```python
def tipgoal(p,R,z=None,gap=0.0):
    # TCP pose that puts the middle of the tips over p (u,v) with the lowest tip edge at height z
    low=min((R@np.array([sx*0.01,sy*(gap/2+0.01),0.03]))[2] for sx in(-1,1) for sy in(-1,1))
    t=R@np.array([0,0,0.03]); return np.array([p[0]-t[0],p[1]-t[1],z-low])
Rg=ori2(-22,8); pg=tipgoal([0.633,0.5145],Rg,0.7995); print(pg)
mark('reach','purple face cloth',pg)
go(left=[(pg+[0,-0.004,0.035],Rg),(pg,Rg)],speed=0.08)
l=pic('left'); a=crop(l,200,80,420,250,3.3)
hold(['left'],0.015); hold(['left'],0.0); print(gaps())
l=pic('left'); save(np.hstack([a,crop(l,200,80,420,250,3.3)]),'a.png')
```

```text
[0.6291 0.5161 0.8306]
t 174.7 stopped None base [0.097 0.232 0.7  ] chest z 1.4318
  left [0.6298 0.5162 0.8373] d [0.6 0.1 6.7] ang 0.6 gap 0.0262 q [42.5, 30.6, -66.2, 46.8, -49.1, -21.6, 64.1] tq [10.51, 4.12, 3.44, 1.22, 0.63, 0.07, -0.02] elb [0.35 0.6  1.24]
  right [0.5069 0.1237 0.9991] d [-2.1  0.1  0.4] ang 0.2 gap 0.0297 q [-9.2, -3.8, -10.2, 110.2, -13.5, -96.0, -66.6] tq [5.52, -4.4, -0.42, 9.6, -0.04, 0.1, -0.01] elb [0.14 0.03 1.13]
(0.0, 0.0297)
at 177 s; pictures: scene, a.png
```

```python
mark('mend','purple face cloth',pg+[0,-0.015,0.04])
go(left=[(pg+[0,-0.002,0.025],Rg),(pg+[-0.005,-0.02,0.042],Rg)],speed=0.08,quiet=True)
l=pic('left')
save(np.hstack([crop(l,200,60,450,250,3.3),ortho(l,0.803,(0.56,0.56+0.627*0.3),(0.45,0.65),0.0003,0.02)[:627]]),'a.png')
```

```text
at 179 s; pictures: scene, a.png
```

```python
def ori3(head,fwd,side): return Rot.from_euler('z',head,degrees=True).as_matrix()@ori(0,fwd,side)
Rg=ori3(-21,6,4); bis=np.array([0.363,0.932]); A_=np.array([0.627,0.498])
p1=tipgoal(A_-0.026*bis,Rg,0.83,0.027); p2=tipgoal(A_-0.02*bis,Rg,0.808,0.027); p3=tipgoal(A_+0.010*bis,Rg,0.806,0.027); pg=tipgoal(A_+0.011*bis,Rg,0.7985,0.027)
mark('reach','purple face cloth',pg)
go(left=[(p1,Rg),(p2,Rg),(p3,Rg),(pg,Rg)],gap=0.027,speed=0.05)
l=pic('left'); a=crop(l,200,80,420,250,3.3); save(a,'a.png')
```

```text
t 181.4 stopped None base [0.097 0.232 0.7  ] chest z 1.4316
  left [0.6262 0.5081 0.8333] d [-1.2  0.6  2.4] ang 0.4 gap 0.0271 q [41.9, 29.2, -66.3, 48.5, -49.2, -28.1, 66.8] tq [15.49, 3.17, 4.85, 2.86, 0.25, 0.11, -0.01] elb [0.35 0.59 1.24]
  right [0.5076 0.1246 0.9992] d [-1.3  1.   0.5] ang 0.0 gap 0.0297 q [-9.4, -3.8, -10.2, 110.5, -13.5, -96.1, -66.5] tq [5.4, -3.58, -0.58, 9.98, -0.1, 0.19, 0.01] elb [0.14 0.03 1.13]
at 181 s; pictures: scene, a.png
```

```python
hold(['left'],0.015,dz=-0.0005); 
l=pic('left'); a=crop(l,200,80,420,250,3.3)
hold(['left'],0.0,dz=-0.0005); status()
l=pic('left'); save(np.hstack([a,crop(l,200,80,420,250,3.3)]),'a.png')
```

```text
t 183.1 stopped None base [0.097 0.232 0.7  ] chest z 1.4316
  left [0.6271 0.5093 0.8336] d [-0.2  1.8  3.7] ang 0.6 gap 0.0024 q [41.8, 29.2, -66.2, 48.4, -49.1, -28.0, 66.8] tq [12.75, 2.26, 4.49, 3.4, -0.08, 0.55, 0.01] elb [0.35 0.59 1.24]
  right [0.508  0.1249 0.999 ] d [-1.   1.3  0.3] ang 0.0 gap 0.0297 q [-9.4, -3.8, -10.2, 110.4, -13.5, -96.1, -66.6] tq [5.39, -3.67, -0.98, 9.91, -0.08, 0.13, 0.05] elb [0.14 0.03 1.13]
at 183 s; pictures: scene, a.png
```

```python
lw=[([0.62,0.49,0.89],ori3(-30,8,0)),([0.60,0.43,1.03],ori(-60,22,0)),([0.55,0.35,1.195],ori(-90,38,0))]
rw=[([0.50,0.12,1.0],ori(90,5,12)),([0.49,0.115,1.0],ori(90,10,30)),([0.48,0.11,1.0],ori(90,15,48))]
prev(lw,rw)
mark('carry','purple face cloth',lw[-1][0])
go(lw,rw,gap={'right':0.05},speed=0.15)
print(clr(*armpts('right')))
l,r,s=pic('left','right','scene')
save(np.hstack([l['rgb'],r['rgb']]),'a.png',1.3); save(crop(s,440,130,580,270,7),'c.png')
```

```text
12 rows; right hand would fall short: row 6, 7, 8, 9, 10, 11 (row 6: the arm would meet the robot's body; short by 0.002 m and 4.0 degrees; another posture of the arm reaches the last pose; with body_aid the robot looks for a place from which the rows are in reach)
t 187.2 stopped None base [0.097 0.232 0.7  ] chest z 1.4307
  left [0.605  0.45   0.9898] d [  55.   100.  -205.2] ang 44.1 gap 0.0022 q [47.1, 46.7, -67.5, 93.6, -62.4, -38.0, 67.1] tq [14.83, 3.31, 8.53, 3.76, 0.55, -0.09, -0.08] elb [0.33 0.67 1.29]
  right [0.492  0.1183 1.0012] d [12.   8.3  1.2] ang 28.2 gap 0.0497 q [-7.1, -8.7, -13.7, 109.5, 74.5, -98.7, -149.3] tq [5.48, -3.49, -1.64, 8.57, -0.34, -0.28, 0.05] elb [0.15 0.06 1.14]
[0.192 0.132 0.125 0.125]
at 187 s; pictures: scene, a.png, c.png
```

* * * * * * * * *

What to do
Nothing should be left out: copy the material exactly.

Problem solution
```python
def tipgoal(p,R,z=None,gap=0.0):
    # TCP pose that puts the middle of the tips over p (u,v) with the lowest tip edge at height z
    low=min((R@np.array([sx*0.01,sy*(gap/2+0.01),0.03]))[2] for sx in(-1,1) for sy in(-1,1))
    t=R@np.array([0,0,0.03]); return np.array([p[0]-t[0],p[1]-t[1],z-low])
Rg=ori2(-22,8); pg=tipgoal([0.633,0.5145],Rg,0.7995); print(pg)
mark('reach','purple face cloth',pg)
go(left=[(pg+[0,-0.004,0.035],Rg),(pg,Rg)],speed=0.08)
l=pic('left'); a=crop(l,200,80,420,250,3.3)
hold(['left'],0.015); hold(['left'],0.0); print(gaps())
l=pic('left'); save(np.hstack([a,crop(l,200,80,420,250,3.3)]),'a.png')
```

```text
[0.6291 0.5161 0.8306]
t 174.7 stopped None base [0.097 0.232 0.7  ] chest z 1.4318
  left [0.6298 0.5162 0.8373] d [0.6 0.1 6.7] ang 0.6 gap 0.0262 q [42.5, 30.6, -66.2, 46.8, -49.1, -21.6, 64.1] tq [10.51, 4.12, 3.44, 1.22, 0.63, 0.07, -0.02] elb [0.35 0.6  1.24]
  right [0.5069 0.1237 0.9991] d [-2.1  0.1  0.4] ang 0.2 gap 0.0297 q [-9.2, -3.8, -10.2, 110.2, -13.5, -96.0, -66.6] tq [5.52, -4.4, -0.42, 9.6, -0.04, 0.1, -0.01] elb [0.14 0.03 1.13]
(0.0, 0.0297)
at 177 s; pictures: scene, a.png
```

```python
mark('mend','purple face cloth',pg+[0,-0.015,0.04])
go(left=[(pg+[0,-0.002,0.025],Rg),(pg+[-0.005,-0.02,0.042],Rg)],speed=0.08,quiet=True)
l=pic('left')
save(np.hstack([crop(l,200,60,450,250,3.3),ortho(l,0.803,(0.56,0.56+0.627*0.3),(0.45,0.65),0.0003,0.02)[:627]]),'a.png')
```

```text
at 179 s; pictures: scene, a.png
```

```python
def ori3(head,fwd,side): return Rot.from_euler('z',head,degrees=True).as_matrix()@ori(0,fwd,side)
Rg=ori3(-21,6,4); bis=np.array([0.363,0.932]); A_=np.array([0.627,0.498])
p1=tipgoal(A_-0.026*bis,Rg,0.83,0.027); p2=tipgoal(A_-0.02*bis,Rg,0.808,0.027); p3=tipgoal(A_+0.010*bis,Rg,0.806,0.027); pg=tipgoal(A_+0.011*bis,Rg,0.7985,0.027)
mark('reach','purple face cloth',pg)
go(left=[(p1,Rg),(p2,Rg),(p3,Rg),(pg,Rg)],gap=0.027,speed=0.05)
l=pic('left'); a=crop(l,200,80,420,250,3.3); save(a,'a.png')
```

```text
t 181.4 stopped None base [0.097 0.232 0.7  ] chest z 1.4316
  left [0.6262 0.5081 0.8333] d [-1.2  0.6  2.4] ang 0.4 gap 0.0271 q [41.9, 29.2, -66.3, 48.5, -49.2, -28.1, 66.8] tq [15.49, 3.17, 4.85, 2.86, 0.25, 0.11, -0.01] elb [0.35 0.59 1.24]
  right [0.5076 0.1246 0.9992] d [-1.3  1.   0.5] ang 0.0 gap 0.0297 q [-9.4, -3.8, -10.2, 110.5, -13.5, -96.1, -66.5] tq [5.4, -3.58, -0.58, 9.98, -0.1, 0.19, 0.01] elb [0.14 0.03 1.13]
at 181 s; pictures: scene, a.png
```

```python
hold(['left'],0.015,dz=-0.0005); 
l=pic('left'); a=crop(l,200,80,420,250,3.3)
hold(['left'],0.0,dz=-0.0005); status()
l=pic('left'); save(np.hstack([a,crop(l,200,80,420,250,3.3)]),'a.png')
```

```text
t 183.1 stopped None base [0.097 0.232 0.7  ] chest z 1.4316
  left [0.6271 0.5093 0.8336] d [-0.2  1.8  3.7] ang 0.6 gap 0.0024 q [41.8, 29.2, -66.2, 48.4, -49.1, -28.0, 66.8] tq [12.75, 2.26, 4.49, 3.4, -0.08, 0.55, 0.01] elb [0.35 0.59 1.24]
  right [0.508  0.1249 0.999 ] d [-1.   1.3  0.3] ang 0.0 gap 0.0297 q [-9.4, -3.8, -10.2, 110.4, -13.5, -96.1, -66.6] tq [5.39, -3.67, -0.98, 9.91, -0.08, 0.13, 0.05] elb [0.14 0.03 1.13]
at 183 s; pictures: scene, a.png
```

```python
lw=[([0.62,0.49,0.89],ori3(-30,8,0)),([0.60,0.43,1.03],ori(-60,22,0)),([0.55,0.35,1.195],ori(-90,38,0))]
rw=[([0.50,0.12,1.0],ori(90,5,12)),([0.49,0.115,1.0],ori(90,10,30)),([0.48,0.11,1.0],ori(90,15,48))]
prev(lw,rw)
mark('carry','purple face cloth',lw[-1][0])
go(lw,rw,gap={'right':0.05},speed=0.15)
print(clr(*armpts('right')))
l,r,s=pic('left','right','scene')
save(np.hstack([l['rgb'],r['rgb']]),'a.png',1.3); save(crop(s,440,130,580,270,7),'c.png')
```

```text
12 rows; right hand would fall short: row 6, 7, 8, 9, 10, 11 (row 6: the arm would meet the robot's body; short by 0.002 m and 4.0 degrees; another posture of the arm reaches the last pose; with body_aid the robot looks for a place from which the rows are in reach)
t 187.2 stopped None base [0.097 0.232 0.7  ] chest z 1.4307
  left [0.605  0.45   0.9898] d [  55.   100.  -205.2] ang 44.1 gap 0.0022 q [47.1, 46.7, -67.5, 93.6, -62.4, -38.0, 67.1] tq [14.83, 3.31, 8.53, 3.76, 0.55, -0.09, -0.08] elb [0.33 0.67 1.29]
  right [0.492  0.1183 1.0012] d [12.   8.3  1.2] ang 28.2 gap 0.0497 q [-7.1, -8.7, -13.7, 109.5, 74.5, -98.7, -149.3] tq [5.48, -3.49, -1.64, 8.57, -0.34, -0.28, 0.05] elb [0.15 0.06 1.14]
[0.192 0.132 0.125 0.125]
at 187 s; pictures: scene, a.png, c.png
```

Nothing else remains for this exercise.